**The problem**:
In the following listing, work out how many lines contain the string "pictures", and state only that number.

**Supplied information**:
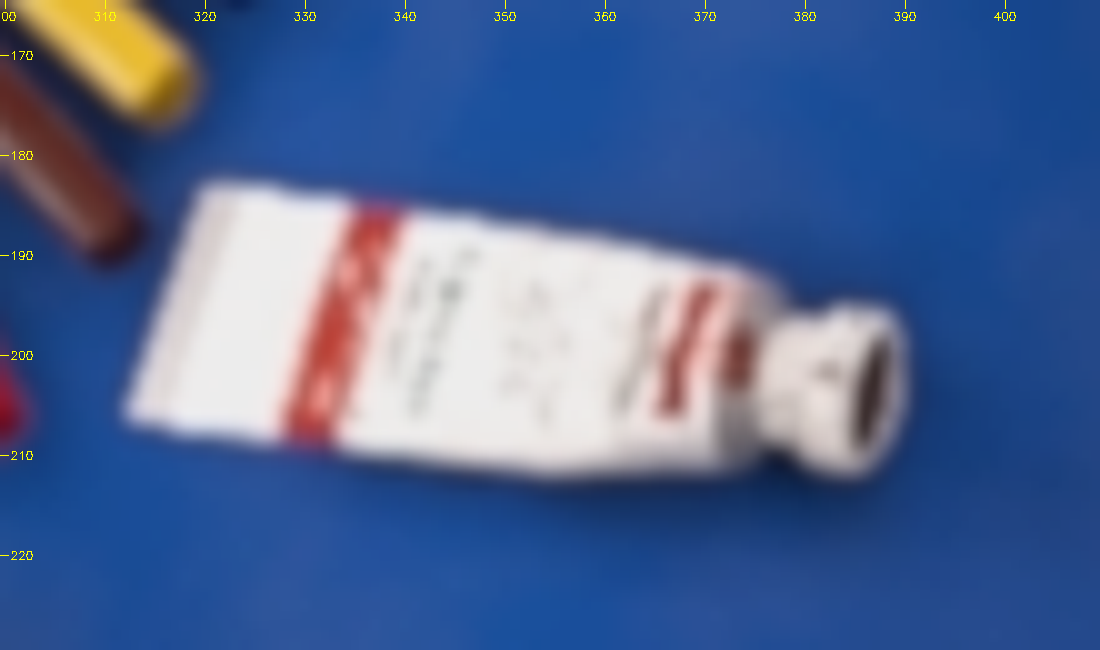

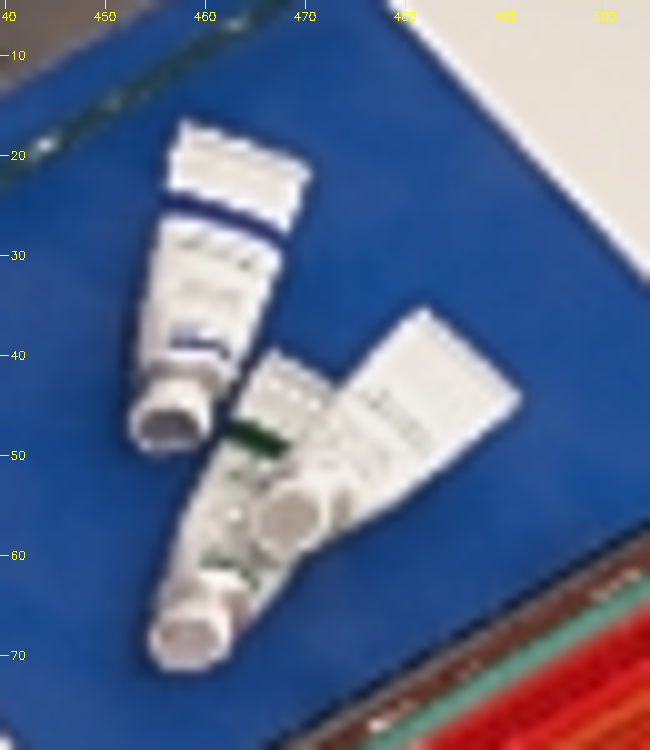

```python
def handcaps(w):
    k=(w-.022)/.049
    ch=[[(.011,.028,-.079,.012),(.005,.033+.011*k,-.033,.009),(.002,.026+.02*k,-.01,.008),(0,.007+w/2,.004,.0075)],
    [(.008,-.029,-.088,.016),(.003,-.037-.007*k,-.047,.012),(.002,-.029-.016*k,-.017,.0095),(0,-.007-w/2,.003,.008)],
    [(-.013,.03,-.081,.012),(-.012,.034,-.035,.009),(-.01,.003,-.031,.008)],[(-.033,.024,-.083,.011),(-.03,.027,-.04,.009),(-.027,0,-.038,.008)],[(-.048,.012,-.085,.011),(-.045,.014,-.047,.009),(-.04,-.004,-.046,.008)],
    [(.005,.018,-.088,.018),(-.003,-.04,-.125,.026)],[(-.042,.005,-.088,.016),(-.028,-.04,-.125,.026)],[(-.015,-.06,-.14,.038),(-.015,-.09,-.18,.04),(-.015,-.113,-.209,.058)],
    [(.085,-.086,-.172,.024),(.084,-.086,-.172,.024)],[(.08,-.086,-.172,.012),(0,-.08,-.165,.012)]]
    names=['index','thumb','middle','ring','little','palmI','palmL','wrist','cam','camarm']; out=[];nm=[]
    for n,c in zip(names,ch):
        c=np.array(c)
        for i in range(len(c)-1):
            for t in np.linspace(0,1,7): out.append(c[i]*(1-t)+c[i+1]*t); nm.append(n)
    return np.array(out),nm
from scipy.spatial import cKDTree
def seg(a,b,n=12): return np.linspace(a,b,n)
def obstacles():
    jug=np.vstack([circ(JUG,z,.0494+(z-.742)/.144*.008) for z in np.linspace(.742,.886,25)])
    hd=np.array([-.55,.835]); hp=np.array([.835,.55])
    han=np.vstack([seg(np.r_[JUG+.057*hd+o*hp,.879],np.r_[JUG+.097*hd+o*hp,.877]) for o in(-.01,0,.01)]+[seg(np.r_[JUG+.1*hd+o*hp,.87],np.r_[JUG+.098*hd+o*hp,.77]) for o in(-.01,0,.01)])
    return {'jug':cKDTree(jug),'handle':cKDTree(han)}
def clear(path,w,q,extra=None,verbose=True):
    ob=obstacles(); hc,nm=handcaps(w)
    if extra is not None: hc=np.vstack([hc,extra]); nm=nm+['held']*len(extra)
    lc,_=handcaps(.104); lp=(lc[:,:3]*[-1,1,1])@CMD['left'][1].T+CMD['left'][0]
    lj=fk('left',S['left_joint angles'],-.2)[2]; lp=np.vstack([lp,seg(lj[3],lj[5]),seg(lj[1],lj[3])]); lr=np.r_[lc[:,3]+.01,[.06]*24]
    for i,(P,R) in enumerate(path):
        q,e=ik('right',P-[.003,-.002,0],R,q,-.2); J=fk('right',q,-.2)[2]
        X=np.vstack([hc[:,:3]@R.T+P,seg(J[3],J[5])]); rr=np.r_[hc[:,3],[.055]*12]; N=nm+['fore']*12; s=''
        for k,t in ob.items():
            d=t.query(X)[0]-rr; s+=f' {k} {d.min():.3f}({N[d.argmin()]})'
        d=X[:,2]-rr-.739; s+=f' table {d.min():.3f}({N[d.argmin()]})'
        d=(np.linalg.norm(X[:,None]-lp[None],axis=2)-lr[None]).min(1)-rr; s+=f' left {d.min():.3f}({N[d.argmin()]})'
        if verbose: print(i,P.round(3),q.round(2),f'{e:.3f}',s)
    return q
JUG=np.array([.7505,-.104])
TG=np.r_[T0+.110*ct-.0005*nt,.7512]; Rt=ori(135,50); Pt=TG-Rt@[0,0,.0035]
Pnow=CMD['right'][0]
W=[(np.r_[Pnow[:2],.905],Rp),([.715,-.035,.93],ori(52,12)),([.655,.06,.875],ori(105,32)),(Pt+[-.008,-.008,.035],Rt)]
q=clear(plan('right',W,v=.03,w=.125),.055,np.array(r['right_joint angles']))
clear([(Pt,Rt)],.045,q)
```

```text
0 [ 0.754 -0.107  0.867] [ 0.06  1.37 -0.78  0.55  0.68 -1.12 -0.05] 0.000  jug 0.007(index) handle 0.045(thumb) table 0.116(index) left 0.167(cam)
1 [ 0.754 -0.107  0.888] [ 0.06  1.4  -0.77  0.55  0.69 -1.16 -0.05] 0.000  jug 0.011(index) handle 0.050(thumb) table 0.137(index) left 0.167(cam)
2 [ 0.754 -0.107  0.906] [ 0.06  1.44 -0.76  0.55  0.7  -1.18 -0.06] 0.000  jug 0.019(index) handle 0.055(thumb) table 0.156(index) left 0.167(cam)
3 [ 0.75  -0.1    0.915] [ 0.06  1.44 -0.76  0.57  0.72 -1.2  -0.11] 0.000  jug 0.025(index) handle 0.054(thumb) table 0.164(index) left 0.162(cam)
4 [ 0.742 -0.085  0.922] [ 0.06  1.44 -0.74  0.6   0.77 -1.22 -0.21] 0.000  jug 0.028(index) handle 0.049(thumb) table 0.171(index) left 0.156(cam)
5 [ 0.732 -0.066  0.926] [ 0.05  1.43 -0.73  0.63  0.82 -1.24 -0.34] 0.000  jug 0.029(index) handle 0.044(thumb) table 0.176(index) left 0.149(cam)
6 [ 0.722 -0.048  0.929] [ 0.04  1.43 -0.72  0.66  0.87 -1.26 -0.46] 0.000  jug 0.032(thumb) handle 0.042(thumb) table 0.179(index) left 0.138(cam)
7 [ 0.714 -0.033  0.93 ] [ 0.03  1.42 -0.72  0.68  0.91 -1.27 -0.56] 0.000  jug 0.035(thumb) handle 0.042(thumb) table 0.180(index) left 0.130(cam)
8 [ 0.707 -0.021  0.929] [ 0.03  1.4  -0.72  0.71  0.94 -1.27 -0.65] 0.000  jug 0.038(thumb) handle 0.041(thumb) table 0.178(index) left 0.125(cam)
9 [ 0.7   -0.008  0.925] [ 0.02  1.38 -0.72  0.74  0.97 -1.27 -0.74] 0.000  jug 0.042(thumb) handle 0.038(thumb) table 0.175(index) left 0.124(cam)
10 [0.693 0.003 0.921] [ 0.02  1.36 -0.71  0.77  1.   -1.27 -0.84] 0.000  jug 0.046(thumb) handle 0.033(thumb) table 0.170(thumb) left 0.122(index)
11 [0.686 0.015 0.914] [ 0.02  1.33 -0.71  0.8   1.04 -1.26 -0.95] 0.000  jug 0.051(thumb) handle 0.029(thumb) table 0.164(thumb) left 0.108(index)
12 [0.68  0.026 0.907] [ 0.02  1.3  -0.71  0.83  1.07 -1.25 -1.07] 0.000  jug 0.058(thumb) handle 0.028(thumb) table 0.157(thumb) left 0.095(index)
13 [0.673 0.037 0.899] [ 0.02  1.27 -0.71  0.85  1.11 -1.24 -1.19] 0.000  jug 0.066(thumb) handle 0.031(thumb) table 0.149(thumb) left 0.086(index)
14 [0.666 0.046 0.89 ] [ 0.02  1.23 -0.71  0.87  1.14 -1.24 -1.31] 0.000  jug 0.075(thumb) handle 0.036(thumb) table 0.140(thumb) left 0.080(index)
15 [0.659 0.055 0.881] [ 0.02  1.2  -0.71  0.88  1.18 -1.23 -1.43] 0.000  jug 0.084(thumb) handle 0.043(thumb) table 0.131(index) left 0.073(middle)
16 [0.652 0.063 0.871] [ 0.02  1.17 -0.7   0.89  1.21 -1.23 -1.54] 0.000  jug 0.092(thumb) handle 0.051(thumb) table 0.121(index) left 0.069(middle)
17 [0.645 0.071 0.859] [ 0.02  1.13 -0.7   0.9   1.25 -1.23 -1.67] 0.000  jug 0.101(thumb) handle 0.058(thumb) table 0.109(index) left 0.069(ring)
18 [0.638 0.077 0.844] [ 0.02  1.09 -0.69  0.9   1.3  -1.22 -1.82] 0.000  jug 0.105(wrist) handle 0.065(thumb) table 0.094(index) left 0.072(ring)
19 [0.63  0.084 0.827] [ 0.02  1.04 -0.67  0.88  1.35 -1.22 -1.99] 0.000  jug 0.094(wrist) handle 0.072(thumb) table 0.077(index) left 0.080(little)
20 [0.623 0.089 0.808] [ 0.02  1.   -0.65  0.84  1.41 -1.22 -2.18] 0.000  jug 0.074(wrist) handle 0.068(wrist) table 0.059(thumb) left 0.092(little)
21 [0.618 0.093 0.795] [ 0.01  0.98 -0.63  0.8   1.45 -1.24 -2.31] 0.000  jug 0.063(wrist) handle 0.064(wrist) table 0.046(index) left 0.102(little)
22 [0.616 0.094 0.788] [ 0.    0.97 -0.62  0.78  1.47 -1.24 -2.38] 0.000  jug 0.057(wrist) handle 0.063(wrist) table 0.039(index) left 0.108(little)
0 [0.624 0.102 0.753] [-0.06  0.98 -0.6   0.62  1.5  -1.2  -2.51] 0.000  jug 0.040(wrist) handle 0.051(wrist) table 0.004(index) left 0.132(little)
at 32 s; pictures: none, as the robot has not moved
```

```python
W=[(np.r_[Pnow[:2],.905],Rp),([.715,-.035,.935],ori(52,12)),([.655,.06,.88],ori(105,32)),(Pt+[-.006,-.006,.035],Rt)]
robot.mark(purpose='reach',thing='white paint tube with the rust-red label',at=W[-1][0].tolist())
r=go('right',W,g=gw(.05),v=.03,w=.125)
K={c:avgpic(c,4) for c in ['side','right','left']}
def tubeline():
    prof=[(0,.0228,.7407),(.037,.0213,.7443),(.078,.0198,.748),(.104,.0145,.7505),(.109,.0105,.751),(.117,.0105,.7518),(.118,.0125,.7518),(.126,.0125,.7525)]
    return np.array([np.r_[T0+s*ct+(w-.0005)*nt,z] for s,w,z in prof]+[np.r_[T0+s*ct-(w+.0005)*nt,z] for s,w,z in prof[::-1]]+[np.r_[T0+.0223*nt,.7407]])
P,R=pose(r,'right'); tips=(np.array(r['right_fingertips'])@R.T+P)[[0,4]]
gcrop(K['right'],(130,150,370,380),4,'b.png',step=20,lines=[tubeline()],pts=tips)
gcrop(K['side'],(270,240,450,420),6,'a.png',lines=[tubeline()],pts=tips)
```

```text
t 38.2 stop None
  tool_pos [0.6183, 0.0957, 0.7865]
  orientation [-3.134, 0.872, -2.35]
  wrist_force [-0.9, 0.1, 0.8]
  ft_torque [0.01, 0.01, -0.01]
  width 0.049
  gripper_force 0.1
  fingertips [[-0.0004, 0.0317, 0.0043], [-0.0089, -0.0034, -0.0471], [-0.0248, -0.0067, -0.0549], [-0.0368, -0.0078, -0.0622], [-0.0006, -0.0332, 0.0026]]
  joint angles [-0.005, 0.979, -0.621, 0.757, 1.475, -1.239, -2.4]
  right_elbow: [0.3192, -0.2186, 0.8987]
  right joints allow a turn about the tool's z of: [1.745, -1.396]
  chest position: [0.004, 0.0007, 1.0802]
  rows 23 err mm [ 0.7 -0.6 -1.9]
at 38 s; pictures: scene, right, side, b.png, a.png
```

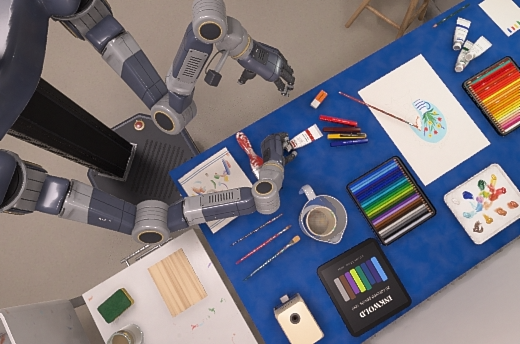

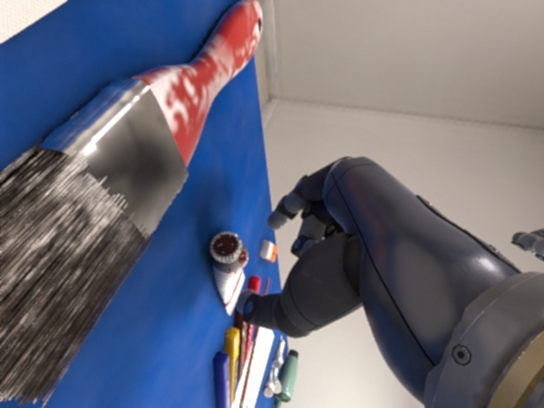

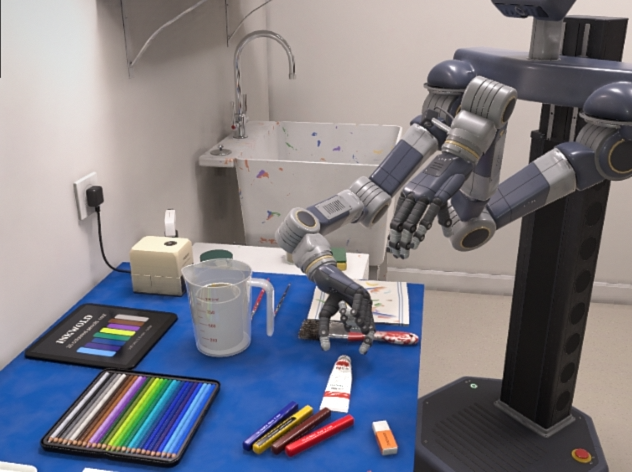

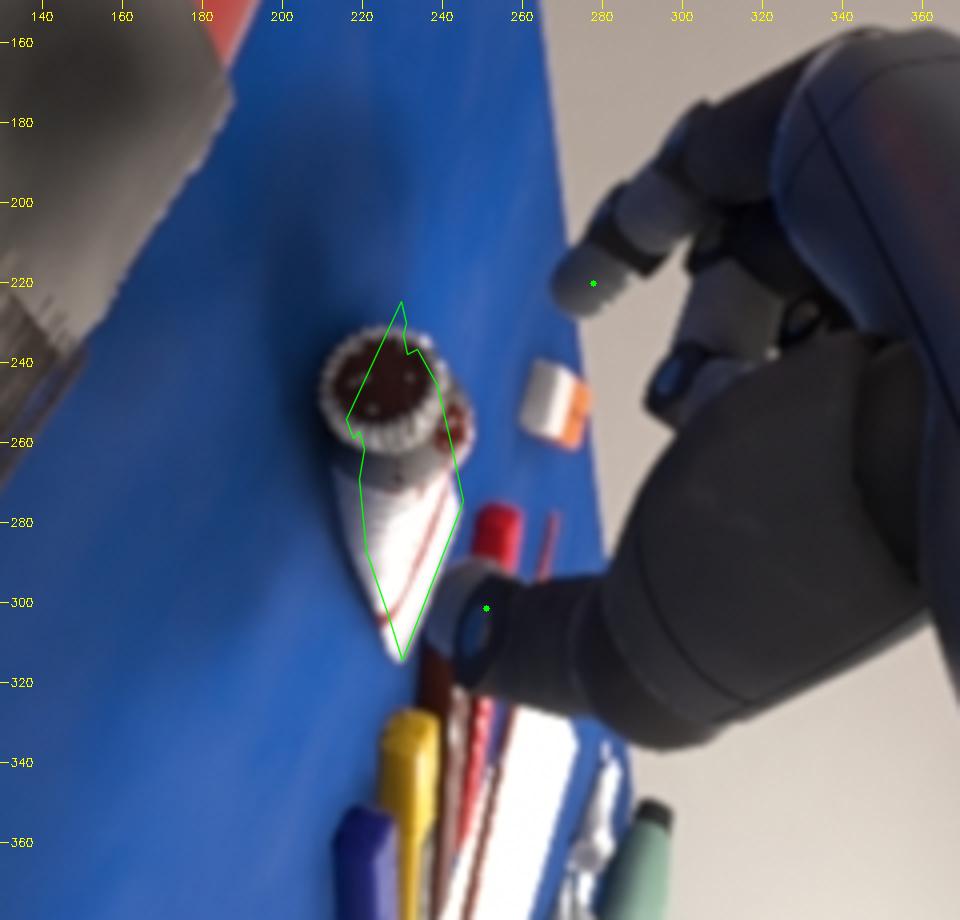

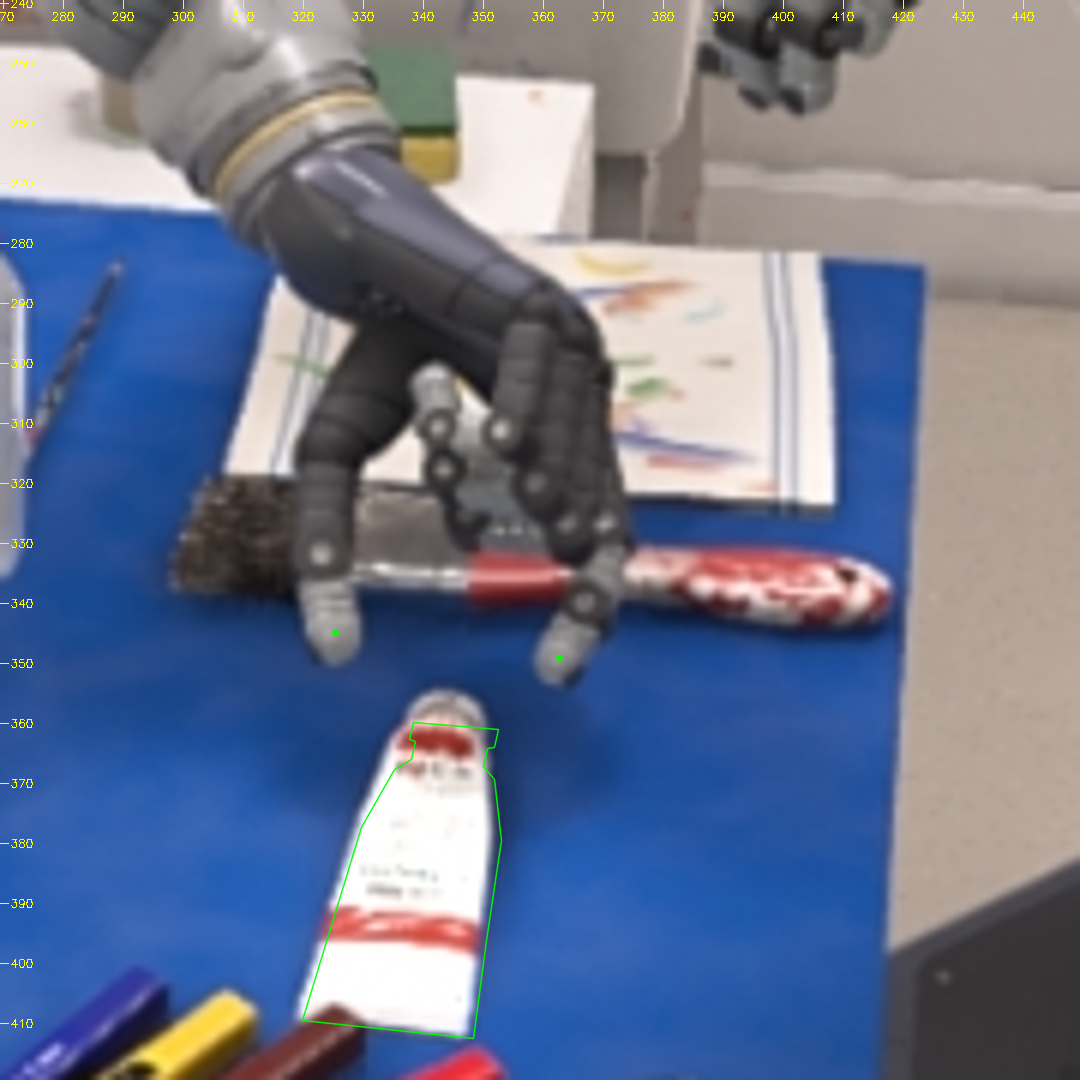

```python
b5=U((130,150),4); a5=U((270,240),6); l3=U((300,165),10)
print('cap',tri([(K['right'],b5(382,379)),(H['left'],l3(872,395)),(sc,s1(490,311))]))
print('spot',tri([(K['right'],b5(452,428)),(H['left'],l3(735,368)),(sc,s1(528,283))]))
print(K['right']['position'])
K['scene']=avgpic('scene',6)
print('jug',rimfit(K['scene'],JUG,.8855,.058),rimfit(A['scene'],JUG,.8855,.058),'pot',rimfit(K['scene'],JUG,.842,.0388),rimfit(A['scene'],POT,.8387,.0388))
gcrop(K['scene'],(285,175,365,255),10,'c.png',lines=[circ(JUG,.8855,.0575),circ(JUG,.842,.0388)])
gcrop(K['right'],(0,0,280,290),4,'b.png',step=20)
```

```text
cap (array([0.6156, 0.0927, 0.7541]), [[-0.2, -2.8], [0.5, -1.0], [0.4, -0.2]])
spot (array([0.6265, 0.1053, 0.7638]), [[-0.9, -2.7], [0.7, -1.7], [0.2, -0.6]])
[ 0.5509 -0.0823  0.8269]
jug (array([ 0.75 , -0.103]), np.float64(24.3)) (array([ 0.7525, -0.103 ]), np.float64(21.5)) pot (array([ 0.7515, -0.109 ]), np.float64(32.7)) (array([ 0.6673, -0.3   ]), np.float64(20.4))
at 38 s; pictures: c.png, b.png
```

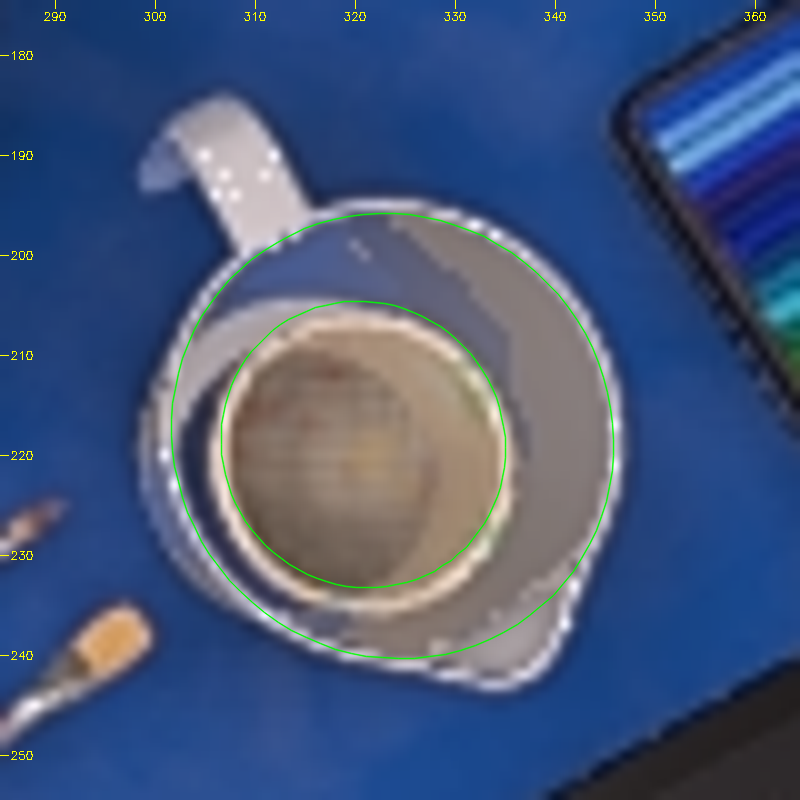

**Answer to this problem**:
3